27. Jahrgang | Nummer 14 | 1. Juli 2024

Wenn das Volk nicht mehr so wählt, wie es soll …

von Horst Poldrack

Die Wahlen vom 09. Juni 2024 haben dem herrschenden Parteienblock einen heftigen Denkzettel gegeben. Wenn die Regierungskoalition bundesweit gerade einmal ein Drittel der Stimmen erreicht, wenn eine Neugründung wie das BSW aus dem Stand stärker als die etablierte FDP wird und in Sachsen und Thüringen doppelt so viele Stimmen erhält, wie Grüne und SPD zusammen, dann kommt das einem Erdbeben gleich.

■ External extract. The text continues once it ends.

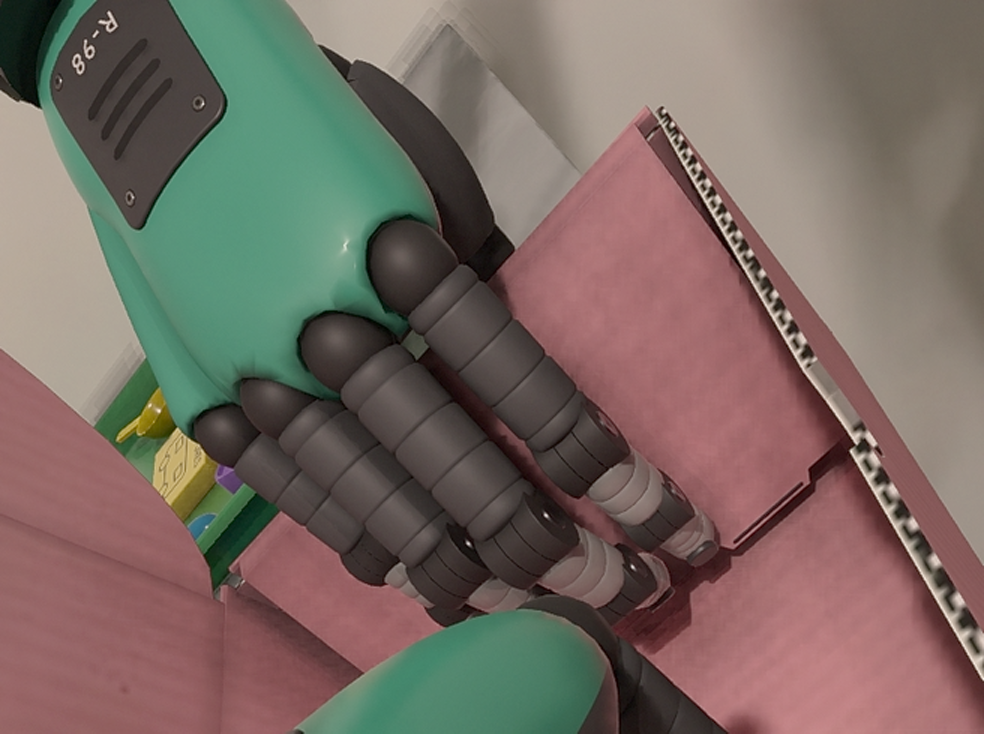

Immerhin konnte die Union von der Schwäche der Ampelregierung profitieren und im Westen eine Mehrheit erreichen, aber im Osten landete die CDU abgeschlagen hinter der AfD. Auch die etablierten konservativen Parteien haben in wesentlichen Fragen, die die Menschen bewegen, keine echte Alternative zur Ampel-Politik zu bieten. Zumindest nicht in den Augen der meisten Wähler im Osten, was Themen wie den Krieg in der Ukraine, das Verhältnis zu Russland, Migration, Klimaschutz oder den neoliberalen Umbau der Gesellschaft betrifft. Die CDU ist zwar mit Plakaten in den Wahlkampf gegangen, auf denen zu lesen war „Machen statt Gendern“, aber das war vielen Wählern dann doch zu wenig und überdies vielleicht etwas zu populistisch.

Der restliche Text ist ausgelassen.